Thursday, November 3, 2011

NJ Woman Prosecuted for Facebook ID Theft

Although there’s been a lot of discussion about the potential for criminal prosecutions arising from online impersonation, New Jersey is one of the first states to see an actual prosecution for identity theft on social media. The lucky winner is Dana Thornton, a somewhat unbalanced-seeming 41-year-old woman from Bellville, NJ, who is accused of creating a fake Facebook page to defame her ex-boyfriend.

And defame she did, if the accusations are true: apparently Thornton used photos and personal information about her ex-boyfriend, a narcotics detective from northern New Jersey, to create a Facebook page where she then posted extremely unflattering statements supposedly made by the man himself.
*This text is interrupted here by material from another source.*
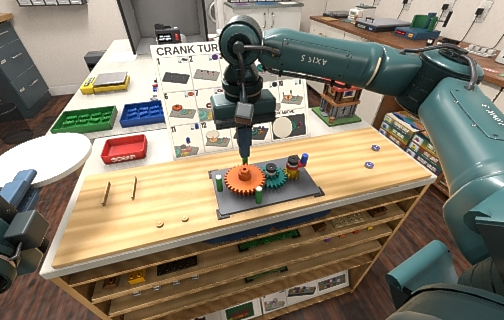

For example, the profile proclaimed that the individual in question liked to spend money on prostitutes, had herpes, was “high all the time,” and summed it all up with this sweeping self-indictment: “I’m a sick piece of scum with a gun.” As there’s no leniency for catchy turns of phrase, Thornton faces up to 18 months for fourth-degree identity theft, “for the purpose of obtaining a benefit for himself or another or to injure or defraud another.”

While this might strike the casual observer as just another colorful slice of New Jersey life, the court case is actually important because of a decision already rendered by the court -- specifically, the ruling that the case can proceed under existing identity theft law, even though the statute doesn’t specifically include electronic media as one of the venues where identity theft may occur.

State Superior Court Judge David Ironson brushed off an argument to that effect from Thornton’s lawyer, who said that the case should be dismissed because the statute didn’t mention electronic media. In his ruling Ironson wrote: “The fact that the means of committing the crime are not set forth in the statute doesn't lead to the conclusion that the defendant didn't commit the crime.” The NJ legislature is currently considering amending the identity theft statute to explicitly include electronic media. Currently only New York and California have laws explicitly banning online identity theft.